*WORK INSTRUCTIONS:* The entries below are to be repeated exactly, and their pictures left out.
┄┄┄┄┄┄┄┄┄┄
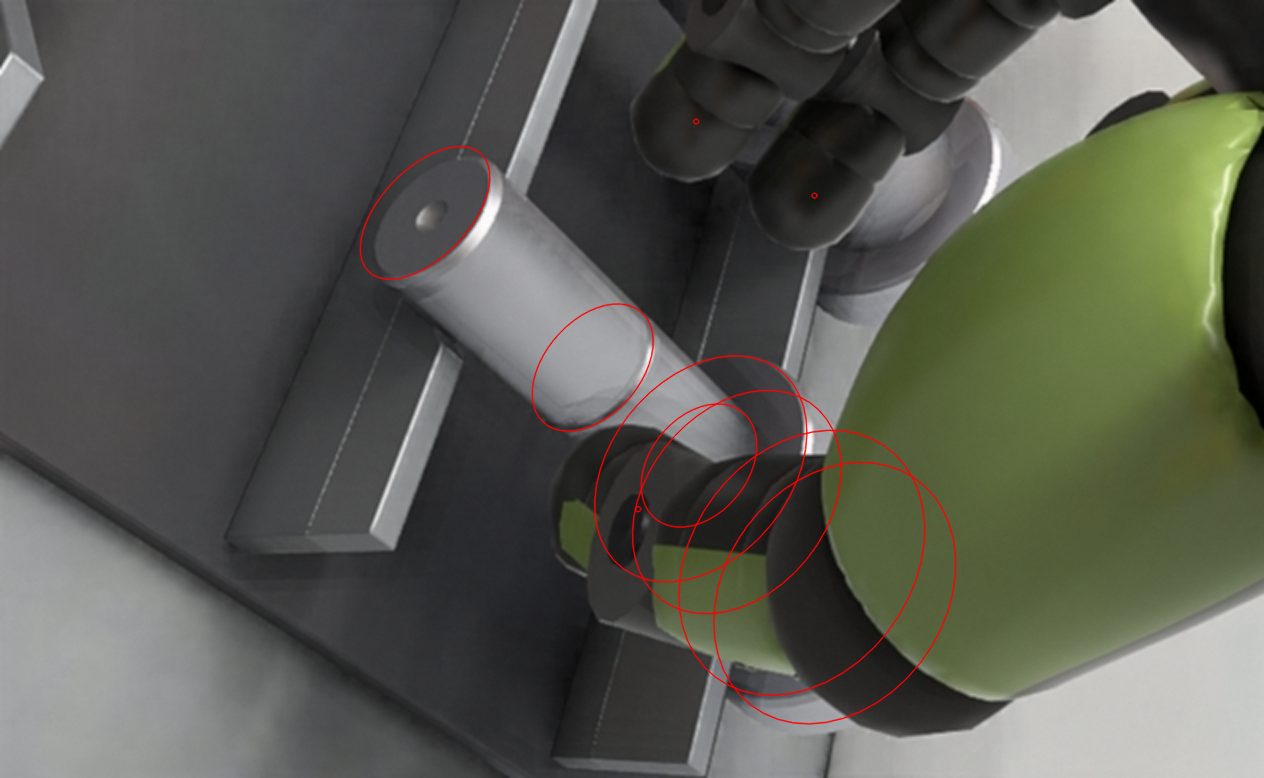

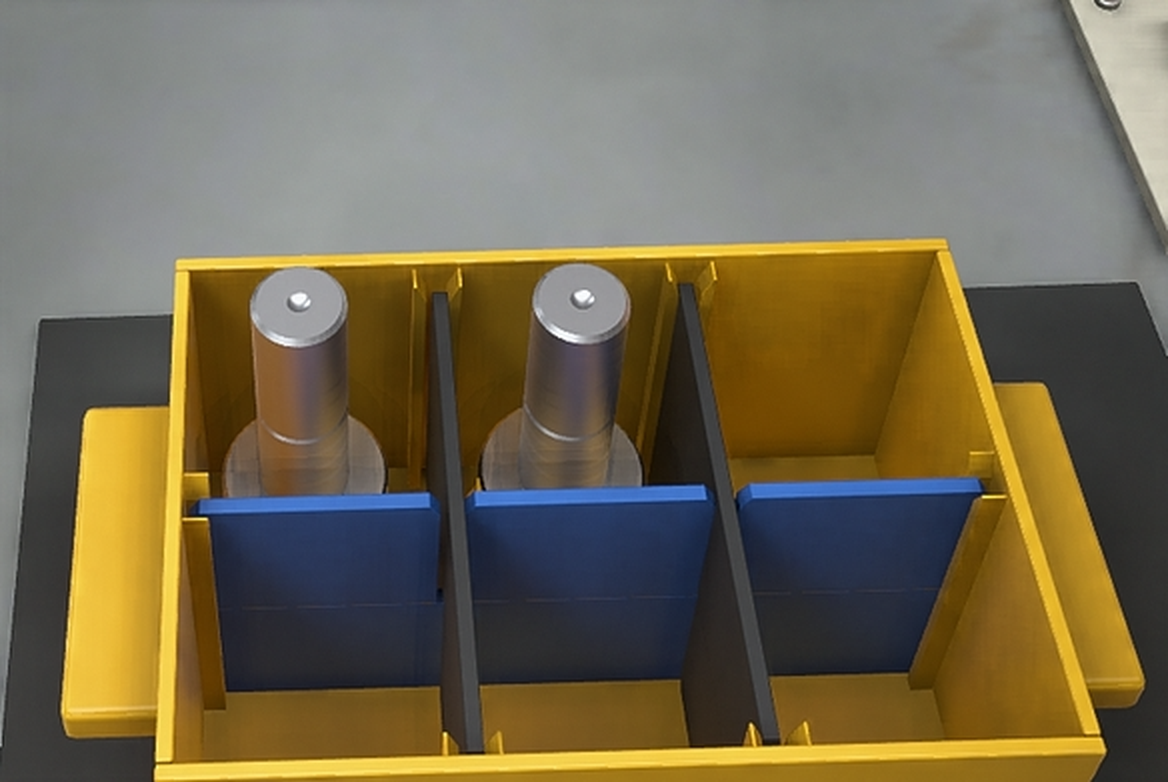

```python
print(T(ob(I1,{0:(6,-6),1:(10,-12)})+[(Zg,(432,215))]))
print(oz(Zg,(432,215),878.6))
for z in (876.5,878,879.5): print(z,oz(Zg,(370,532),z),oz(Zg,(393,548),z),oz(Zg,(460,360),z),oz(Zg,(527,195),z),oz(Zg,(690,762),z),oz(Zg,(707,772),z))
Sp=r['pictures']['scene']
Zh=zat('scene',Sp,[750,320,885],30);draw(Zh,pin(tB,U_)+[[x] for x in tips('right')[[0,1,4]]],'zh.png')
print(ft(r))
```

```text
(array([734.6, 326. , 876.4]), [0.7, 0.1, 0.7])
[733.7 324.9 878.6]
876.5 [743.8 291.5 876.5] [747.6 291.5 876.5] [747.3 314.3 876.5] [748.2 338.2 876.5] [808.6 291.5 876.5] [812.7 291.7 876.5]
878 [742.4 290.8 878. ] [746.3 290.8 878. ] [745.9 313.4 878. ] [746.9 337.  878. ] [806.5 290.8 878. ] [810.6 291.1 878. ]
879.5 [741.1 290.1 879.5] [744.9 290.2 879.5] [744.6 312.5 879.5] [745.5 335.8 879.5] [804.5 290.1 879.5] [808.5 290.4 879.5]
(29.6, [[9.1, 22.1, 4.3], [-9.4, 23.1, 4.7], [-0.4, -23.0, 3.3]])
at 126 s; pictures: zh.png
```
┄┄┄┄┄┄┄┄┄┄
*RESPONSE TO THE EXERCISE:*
```python
print(T(ob(I1,{0:(6,-6),1:(10,-12)})+[(Zg,(432,215))]))
print(oz(Zg,(432,215),878.6))
for z in (876.5,878,879.5): print(z,oz(Zg,(370,532),z),oz(Zg,(393,548),z),oz(Zg,(460,360),z),oz(Zg,(527,195),z),oz(Zg,(690,762),z),oz(Zg,(707,772),z))
Sp=r['pictures']['scene']
Zh=zat('scene',Sp,[750,320,885],30);draw(Zh,pin(tB,U_)+[[x] for x in tips('right')[[0,1,4]]],'zh.png')
print(ft(r))
```

```text
(array([734.6, 326. , 876.4]), [0.7, 0.1, 0.7])
[733.7 324.9 878.6]
876.5 [743.8 291.5 876.5] [747.6 291.5 876.5] [747.3 314.3 876.5] [748.2 338.2 876.5] [808.6 291.5 876.5] [812.7 291.7 876.5]
878 [742.4 290.8 878. ] [746.3 290.8 878. ] [745.9 313.4 878. ] [746.9 337.  878. ] [806.5 290.8 878. ] [810.6 291.1 878. ]
879.5 [741.1 290.1 879.5] [744.9 290.2 879.5] [744.6 312.5 879.5] [745.5 335.8 879.5] [804.5 290.1 879.5] [808.5 290.4 879.5]
(29.6, [[9.1, 22.1, 4.3], [-9.4, 23.1, 4.7], [-0.4, -23.0, 3.3]])
at 126 s; pictures: zh.png
```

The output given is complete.